Courtier, CGP, banquier : quel conseiller financier, pour quoi faire ?

Mine de rien, c'est une petite révolution. Il y a encore 20 ans, un épargnant voulant placer son argent avait deux options : faire confiance aux acteurs traditionnels (banques, assurances), ou se tourner vers les CGPI. Mais désormais, les acteurs digitaux s'imposent avec un positionnement « disruptif » : marketing « agressif », frais en chute libre, simplicité de souscription...

« De plus en plus de clients décident de quitter les banques. Le vivier de croissance se situe là, car elles détiennent encore 85% de l'épargne en France. »

Des arguments qui ont d'abord touché une clientèle plus jeune en quête d'autonomie. Mais au fil du temps, la clientèle s'est élargie. Grâce à des offres compétitives, calibrées pour plaire au plus grand nombre, ils séduisent désormais de plus en plus d'épargnants « traditionnels ».

Ce succès s'inscrit dans un mouvement de fond : la « débancarisation » de l'investissement. « On voit de plus en plus de clients qui décident de quitter les banques, signale Yves Conan. Le vivier de croissance se situe là, car elles détiennent encore 85% de l'épargne en France. » Le « monopole » du conseiller financier a ainsi été remis en question dans les années 90 par l'avènement des conseillers patrimoniaux et leur philosophie nouvelle : l'architecture ouverte. Une offre d'actifs élargie et décloisonnée, s'appuyant sur de multiples sociétés de gestion. « À ce titre, les CGPI ont été avant-gardistes », se souvient Philippe Loizelet, président de l'ANCDGP, syndicat professionnel « indépendant » de référence. Une approche reprise depuis par les courtiers en ligne.

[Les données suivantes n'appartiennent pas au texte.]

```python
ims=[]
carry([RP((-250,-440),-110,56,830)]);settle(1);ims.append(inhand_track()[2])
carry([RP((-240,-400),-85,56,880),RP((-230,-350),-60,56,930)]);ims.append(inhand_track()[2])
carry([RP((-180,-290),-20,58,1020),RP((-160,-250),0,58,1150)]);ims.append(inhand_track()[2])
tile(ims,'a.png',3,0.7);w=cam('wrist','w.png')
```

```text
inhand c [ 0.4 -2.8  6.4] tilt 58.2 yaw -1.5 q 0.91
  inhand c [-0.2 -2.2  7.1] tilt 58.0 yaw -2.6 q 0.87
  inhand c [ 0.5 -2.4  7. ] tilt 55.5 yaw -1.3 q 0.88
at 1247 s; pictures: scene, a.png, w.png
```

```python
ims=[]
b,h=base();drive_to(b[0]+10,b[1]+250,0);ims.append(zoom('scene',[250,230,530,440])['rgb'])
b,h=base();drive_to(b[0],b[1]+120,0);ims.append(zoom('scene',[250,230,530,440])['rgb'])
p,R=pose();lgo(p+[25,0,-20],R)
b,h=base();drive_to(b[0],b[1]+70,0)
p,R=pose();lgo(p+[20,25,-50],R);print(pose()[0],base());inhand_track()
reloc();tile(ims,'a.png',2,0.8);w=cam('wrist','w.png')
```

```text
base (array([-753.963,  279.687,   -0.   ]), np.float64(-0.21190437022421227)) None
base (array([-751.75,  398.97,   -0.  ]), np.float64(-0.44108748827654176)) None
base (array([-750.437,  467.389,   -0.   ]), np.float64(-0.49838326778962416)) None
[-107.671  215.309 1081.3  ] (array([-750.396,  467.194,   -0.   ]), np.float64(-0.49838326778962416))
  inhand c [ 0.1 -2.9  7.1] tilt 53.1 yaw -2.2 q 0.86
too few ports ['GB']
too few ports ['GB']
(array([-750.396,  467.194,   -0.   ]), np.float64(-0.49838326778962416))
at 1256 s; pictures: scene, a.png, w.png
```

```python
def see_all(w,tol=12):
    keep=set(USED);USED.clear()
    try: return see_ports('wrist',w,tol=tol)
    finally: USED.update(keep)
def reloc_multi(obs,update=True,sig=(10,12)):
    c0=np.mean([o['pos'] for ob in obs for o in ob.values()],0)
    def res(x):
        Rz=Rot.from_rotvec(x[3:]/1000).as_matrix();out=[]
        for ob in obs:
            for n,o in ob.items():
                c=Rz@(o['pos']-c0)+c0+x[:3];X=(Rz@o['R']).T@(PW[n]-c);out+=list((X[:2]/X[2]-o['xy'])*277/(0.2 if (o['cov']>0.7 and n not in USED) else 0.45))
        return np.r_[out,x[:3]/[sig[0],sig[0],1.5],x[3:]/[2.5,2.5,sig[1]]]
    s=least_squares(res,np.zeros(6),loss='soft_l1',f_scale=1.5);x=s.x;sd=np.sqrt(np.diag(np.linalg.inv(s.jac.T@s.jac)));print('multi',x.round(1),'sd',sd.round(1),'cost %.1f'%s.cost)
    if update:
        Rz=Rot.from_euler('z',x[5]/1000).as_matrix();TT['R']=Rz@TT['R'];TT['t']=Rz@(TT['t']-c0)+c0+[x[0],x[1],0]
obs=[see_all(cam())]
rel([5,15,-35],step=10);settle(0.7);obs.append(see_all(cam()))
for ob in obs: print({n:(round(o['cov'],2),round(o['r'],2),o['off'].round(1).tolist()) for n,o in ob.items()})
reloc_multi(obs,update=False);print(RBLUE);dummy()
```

Les chiffres sont rares, mais les cabinets-conseils enregistreraient à ce jour plus de 11% des versements en assurance vie. Toutefois, la croissance « online » serait « plus rapide » que celle des CGPI. Au point de les rattraper d'ici quelques années ? Sans confirmer cette idée, le président de l'ANCDGP ne conteste néanmoins pas l'élan des plateformes. « On assiste sans doute à un nouveau cycle. Désormais, de nouveaux acteurs apportent une nouvelle diversification. »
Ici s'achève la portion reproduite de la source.